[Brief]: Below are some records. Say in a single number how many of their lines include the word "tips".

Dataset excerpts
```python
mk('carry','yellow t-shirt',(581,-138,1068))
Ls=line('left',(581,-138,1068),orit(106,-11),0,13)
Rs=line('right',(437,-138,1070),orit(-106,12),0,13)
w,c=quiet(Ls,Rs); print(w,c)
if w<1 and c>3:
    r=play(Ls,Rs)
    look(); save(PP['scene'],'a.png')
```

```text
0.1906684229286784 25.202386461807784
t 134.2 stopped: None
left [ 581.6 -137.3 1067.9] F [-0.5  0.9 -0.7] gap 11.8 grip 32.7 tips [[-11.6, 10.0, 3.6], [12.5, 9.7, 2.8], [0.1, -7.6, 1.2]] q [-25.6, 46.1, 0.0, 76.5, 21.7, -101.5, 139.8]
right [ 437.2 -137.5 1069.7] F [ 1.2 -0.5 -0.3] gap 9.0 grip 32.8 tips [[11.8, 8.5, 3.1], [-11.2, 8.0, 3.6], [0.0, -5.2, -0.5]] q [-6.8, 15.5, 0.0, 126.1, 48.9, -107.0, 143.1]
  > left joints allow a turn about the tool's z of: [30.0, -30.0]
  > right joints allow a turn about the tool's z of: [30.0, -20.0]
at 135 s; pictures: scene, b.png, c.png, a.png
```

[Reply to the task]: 2